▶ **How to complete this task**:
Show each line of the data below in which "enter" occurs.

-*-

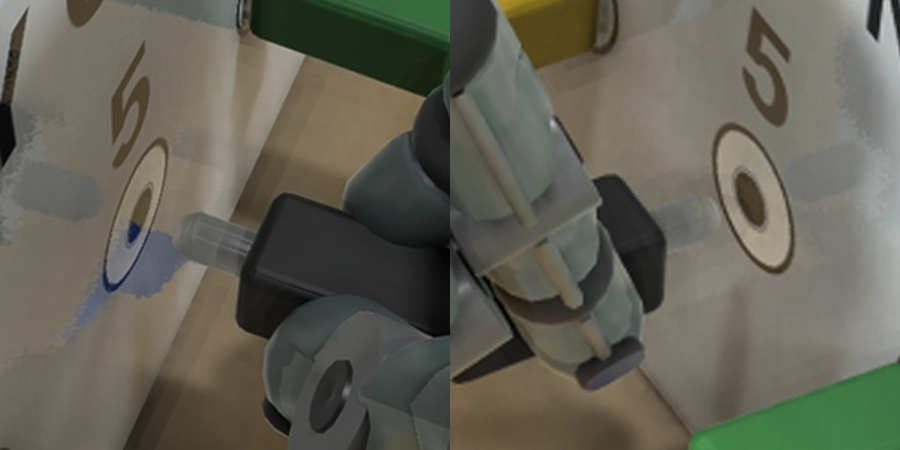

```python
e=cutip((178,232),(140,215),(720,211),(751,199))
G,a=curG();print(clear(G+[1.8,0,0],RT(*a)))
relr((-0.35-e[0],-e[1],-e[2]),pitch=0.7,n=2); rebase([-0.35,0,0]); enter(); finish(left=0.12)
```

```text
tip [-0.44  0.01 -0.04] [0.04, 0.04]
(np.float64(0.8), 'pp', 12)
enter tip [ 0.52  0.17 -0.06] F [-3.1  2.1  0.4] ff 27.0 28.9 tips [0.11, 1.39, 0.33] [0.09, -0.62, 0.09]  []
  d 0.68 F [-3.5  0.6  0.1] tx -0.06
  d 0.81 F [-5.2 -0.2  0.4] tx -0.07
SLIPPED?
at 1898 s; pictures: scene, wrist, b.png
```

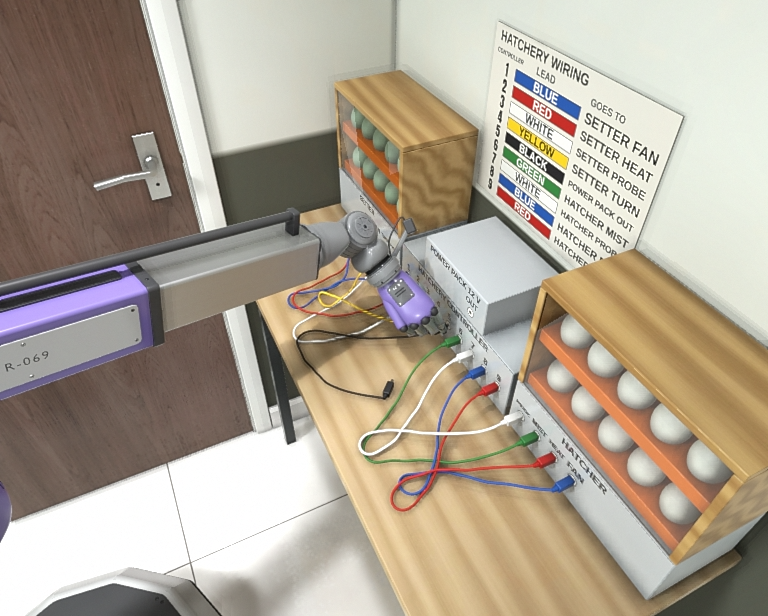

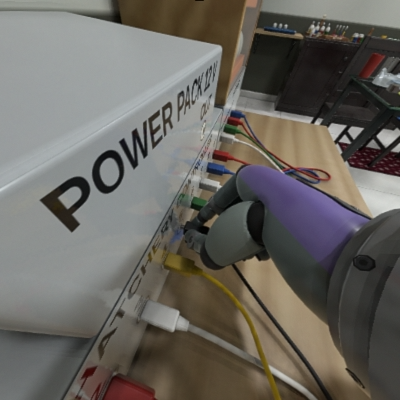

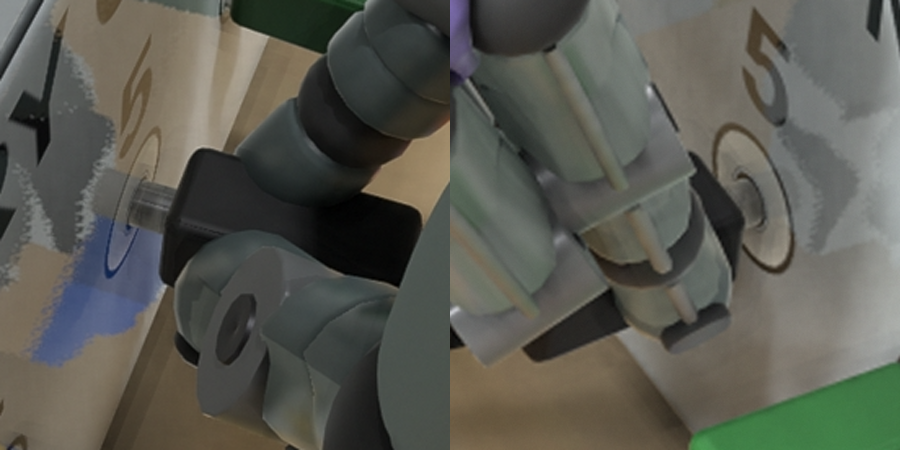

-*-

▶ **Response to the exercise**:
relr((-0.35-e[0],-e[1],-e[2]),pitch=0.7,n=2); rebase([-0.35,0,0]); enter(); finish(left=0.12)
enter tip [ 0.52  0.17 -0.06] F [-3.1  2.1  0.4] ff 27.0 28.9 tips [0.11, 1.39, 0.33] [0.09, -0.62, 0.09]  []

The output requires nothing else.